Violences policières « présumées ».
Des juges d’instruction vont enquêter sur des faits de violences qui « auraient été commis » par les forces de l’ordre, lors de leurs interventions, à Troyes, en juillet 2013. Deux informations judiciaires contre des fonctionnaires de police ont été ouvertes, pour « violences par agents dépositaires de l’autorité publique », suite aux plaintes de deux victimes : un homme âgé de 20 ans, tabassé au point de s’être vu prescrire 45 jours d’ITT (Interruption temporaire de travail), pour un traumatisme crânien et une fracture de la cheville, le 18 juillet. Ce jeune homme étant, par ailleurs, poursuivi pour « rébellion sur policiers ». La seconde enquête concerne un adolescent de 14 ans, lequel a perdu définitivement un œil, suite à tir «présumé » de flash-ball, nous apprenait le quotidien 20 Minutes.
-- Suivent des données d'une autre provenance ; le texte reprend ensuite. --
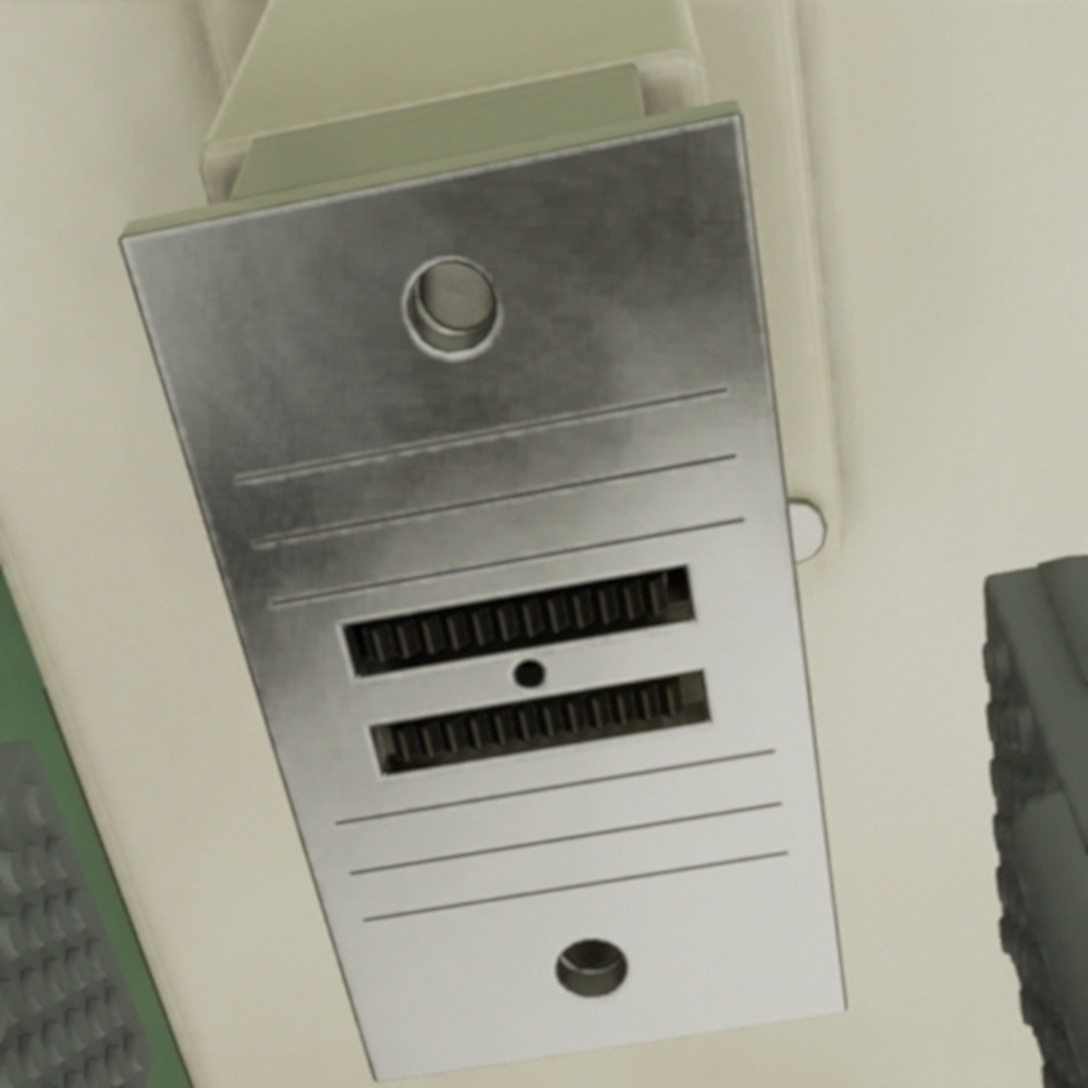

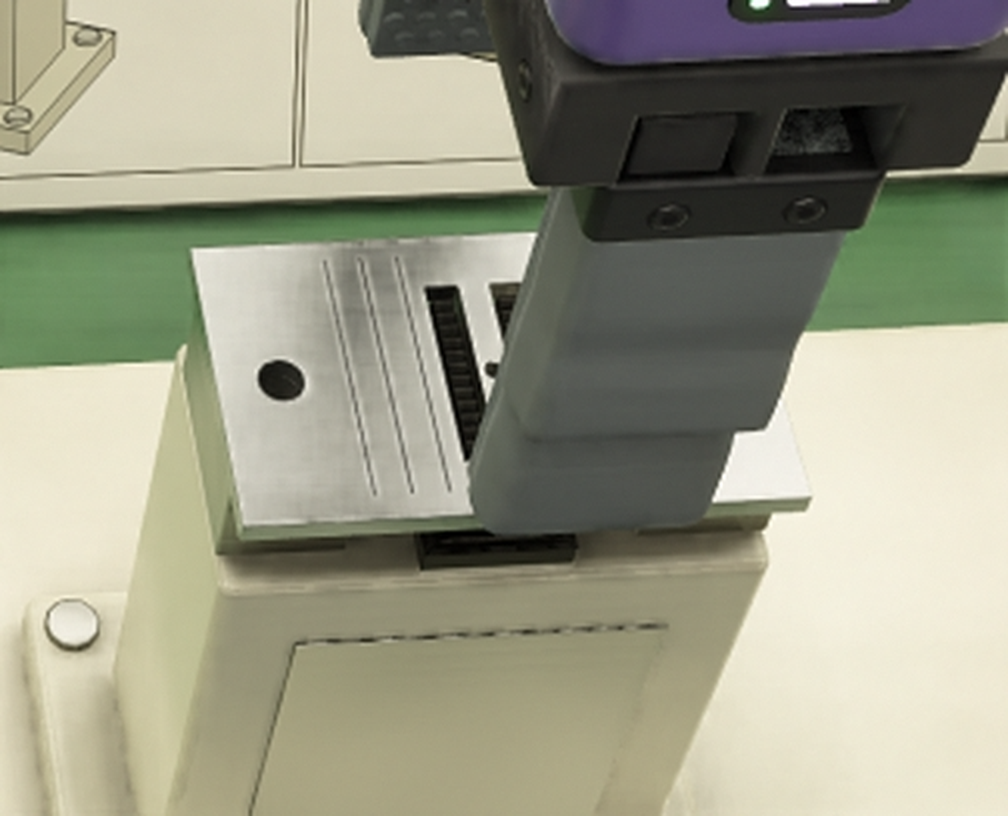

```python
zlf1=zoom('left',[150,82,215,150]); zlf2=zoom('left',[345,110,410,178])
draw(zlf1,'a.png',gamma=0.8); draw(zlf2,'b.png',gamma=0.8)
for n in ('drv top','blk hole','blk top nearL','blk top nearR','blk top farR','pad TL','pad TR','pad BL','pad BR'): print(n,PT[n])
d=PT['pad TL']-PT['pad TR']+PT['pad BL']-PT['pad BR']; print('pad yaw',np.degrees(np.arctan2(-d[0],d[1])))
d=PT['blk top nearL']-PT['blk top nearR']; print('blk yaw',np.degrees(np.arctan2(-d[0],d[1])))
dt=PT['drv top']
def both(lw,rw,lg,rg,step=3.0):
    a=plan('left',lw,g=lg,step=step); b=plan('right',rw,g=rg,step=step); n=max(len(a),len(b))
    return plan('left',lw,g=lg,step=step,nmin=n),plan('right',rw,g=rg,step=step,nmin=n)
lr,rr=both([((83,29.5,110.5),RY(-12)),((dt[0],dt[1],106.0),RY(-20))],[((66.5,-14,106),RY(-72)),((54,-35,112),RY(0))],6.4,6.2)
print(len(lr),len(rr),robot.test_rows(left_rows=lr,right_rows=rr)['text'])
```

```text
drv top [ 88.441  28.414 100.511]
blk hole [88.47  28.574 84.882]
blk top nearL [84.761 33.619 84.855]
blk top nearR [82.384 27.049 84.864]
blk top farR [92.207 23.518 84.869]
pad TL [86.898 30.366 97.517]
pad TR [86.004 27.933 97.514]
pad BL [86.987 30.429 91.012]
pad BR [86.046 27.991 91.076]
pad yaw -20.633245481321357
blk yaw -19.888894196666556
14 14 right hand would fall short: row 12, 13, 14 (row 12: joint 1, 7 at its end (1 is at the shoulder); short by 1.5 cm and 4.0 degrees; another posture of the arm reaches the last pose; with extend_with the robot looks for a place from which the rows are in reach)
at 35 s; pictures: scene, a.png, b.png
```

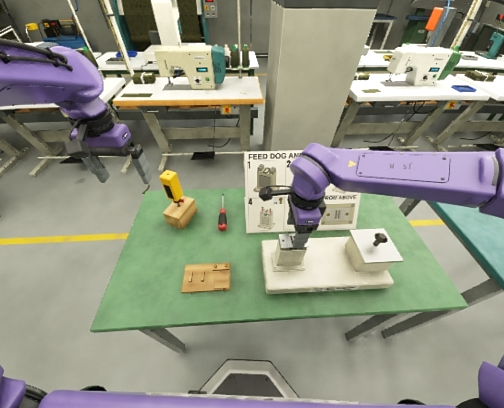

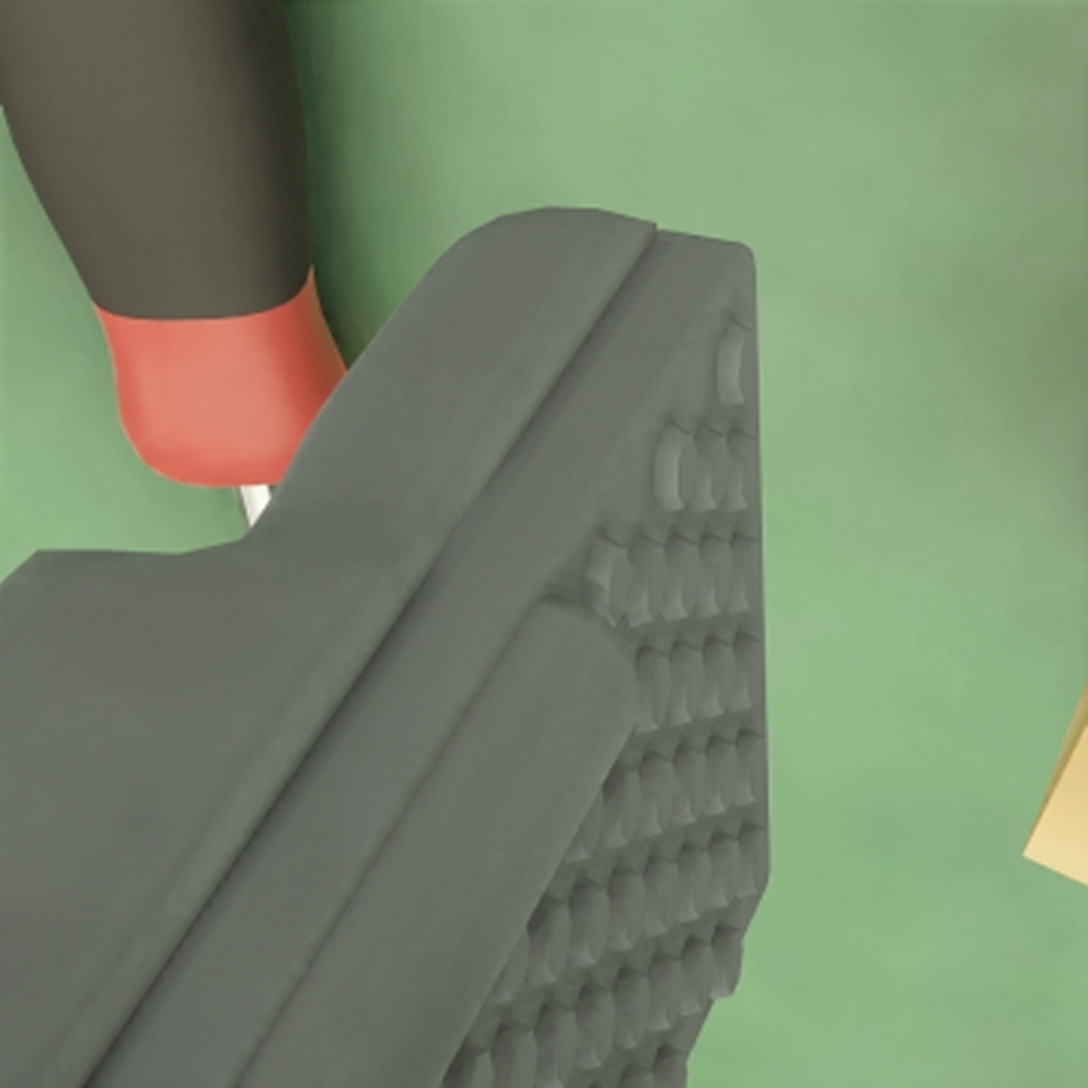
Il convient de remarquer la propension des policiers, équipés de cette arme dite « non-létale », de viser la tête de leurs victimes.

Dura lex, sed lex
Le 17 octobre, le quotidien Libération avait pour gros titre, en première page : « Un cas d’école ». Il s’agissait du véritable rapt par la police d’une jeune collégienne de 15 ans, coupable d’être Kossovar et Rom, qui le 9 octobre, avait été expulsée avec sa famille vers « son pays d’origine ». Tous étaient réfugiés en France, à Pontarlier, depuis 2009, la jeune fille étant scolarisée et parfaitement intégrée. Pour le ministre de l’Intérieur, Manuel Valls, il y a simplement « respect de la loi et de la procédure ». Là où le bas blesse, c’est que, depuis la gauche est arrivée au pouvoir, en mai 2012, la loi et la procédure sarkozienne n’ont pas encore été modifiées.

Câlineries policières
Le 17 octobre, à Paris, des milliers de lycéens manifestaient contre l’expulsion de Leonarda, cette collégienne de Pontarlier dont la présence en France chagrinait tant notre ministre de l’Intérieur. S’exprimait une autre revendication : le retour de la jeune fille dans le pays qui était devenu le sien. Toujours amicaux, les CRS n’ont pas hésité à arroser les lycéens de force jets de gaz lacrymogènes, comme il a été possible de le constater aux informations télévisées.